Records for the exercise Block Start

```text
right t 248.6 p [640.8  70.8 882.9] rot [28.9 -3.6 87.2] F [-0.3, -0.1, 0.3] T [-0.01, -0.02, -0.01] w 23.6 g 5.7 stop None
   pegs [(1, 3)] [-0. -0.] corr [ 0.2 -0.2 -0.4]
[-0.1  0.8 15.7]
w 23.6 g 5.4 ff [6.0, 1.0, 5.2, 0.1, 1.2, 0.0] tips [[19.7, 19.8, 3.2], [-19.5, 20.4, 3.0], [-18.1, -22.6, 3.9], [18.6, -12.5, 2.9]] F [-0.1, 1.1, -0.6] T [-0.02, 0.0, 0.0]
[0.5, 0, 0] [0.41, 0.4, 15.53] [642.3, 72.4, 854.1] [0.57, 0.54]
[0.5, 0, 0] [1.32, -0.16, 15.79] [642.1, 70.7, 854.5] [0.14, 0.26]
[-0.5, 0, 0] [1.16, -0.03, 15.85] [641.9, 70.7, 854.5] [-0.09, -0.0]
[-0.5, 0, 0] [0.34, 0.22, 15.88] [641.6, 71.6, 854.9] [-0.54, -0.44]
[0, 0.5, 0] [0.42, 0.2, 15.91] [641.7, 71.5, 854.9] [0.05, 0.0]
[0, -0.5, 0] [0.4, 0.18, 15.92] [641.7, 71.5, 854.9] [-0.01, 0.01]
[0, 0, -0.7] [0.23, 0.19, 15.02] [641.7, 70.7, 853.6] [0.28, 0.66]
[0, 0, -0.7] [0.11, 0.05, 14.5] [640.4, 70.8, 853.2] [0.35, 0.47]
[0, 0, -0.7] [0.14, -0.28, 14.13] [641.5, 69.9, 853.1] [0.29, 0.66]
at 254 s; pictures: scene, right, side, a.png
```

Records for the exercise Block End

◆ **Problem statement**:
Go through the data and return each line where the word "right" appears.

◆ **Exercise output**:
right t 248.6 p [640.8  70.8 882.9] rot [28.9 -3.6 87.2] F [-0.3, -0.1, 0.3] T [-0.01, -0.02, -0.01] w 23.6 g 5.7 stop None
at 254 s; pictures: scene, right, side, a.png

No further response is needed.